All these "shifts" (they don't call them changes, maybe it's too close to Obama's buzz work "change") are going to cost big $$$$$$ and are coming at a time when the cost of Obamacare is still a huge question.

Obama took a power grab with the two largest expenditures in our country, healthcare and education. While everyone is focused on the one, that being healthcare, the other is sliding on in at a cost of billions.

Within the Control Funding Formula that Gov. Brown put in place is a newly required Local Control Accountability Plan that will give schools a one time funding for Common Core upgrades. My school district is expected to receive $762,000 to buy technology upgrades and retrain teacher to align with Common Core; but making such "shifts" at a time when so much else is unsure, such as the Affordable Care Act and how or if that will be funded along with a soft state economy puts into question the availability of monies to make such drastic changes.

The Local Control Funding Formula out of Sacramento is the take from the middle class and give to the poor, Robin Hood formula.

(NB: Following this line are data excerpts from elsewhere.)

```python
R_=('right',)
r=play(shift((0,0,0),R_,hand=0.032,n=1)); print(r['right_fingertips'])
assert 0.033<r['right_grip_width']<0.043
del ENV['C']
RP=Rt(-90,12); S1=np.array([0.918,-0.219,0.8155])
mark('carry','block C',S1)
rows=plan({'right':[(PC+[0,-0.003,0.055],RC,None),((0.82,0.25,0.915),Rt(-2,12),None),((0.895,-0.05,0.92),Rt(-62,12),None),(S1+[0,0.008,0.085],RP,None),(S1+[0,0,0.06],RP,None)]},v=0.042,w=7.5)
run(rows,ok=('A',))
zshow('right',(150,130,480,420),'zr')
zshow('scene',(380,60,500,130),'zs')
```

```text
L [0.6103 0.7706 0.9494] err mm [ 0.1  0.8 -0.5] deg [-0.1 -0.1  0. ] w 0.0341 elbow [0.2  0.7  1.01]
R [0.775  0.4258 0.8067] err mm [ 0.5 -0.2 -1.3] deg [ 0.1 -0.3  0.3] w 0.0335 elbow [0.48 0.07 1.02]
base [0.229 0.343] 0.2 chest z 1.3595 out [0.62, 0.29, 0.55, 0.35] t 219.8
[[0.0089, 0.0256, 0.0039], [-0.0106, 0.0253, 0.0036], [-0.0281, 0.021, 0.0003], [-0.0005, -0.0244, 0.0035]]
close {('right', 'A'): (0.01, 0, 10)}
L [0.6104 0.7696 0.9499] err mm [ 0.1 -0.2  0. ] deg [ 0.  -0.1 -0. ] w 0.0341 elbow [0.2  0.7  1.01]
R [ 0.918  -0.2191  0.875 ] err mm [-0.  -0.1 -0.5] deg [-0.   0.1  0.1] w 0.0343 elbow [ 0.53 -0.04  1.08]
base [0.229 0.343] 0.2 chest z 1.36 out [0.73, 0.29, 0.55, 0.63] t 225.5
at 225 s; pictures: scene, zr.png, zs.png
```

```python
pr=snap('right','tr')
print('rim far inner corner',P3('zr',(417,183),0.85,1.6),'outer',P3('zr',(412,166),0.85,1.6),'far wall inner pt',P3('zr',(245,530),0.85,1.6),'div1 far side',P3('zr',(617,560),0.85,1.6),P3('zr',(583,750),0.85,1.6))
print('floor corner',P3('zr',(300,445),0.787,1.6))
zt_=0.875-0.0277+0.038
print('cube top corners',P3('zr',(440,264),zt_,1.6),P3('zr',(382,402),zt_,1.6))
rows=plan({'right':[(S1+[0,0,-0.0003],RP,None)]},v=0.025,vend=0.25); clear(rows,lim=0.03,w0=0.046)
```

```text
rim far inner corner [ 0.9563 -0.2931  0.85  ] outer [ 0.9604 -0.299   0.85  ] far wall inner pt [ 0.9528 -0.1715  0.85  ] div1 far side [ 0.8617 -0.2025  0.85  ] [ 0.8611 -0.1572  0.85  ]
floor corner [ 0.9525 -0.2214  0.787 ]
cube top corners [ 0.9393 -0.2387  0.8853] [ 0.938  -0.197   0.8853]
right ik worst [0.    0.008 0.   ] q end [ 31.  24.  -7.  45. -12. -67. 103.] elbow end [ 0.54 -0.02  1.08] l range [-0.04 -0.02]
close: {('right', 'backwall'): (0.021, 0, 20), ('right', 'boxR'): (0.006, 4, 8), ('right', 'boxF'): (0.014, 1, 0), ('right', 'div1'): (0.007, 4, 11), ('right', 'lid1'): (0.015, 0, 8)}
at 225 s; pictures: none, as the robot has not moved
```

The formula consists primarily of a three tiered structure based on student demographics, starting with base funding, which all students receive, next is supplemental funding for specific demographics and then concentration funding. Each district receives a per pupil base grant that vary between grades k-3, 4-6, 7-8 and 9-12. A supplemental grant of 35% of the base grant is provided for each student of these three special groups; English learner, economically disadvantaged or foster youth student. Those students that fall into more than one of the three categories can only be counted once for supplemental funding. Districts with an excess of 50% enrollment of the special group category are then given a concentration grant equal to 35% of the base grant for all student that exceed the 50% threshold.


Schools will transition to CFF using Proposition 98, a constitutional amendment approved by voters in 1988. But the future funds are not guaranteed.

These are issues that most parents haven't a clue about and the impact is great.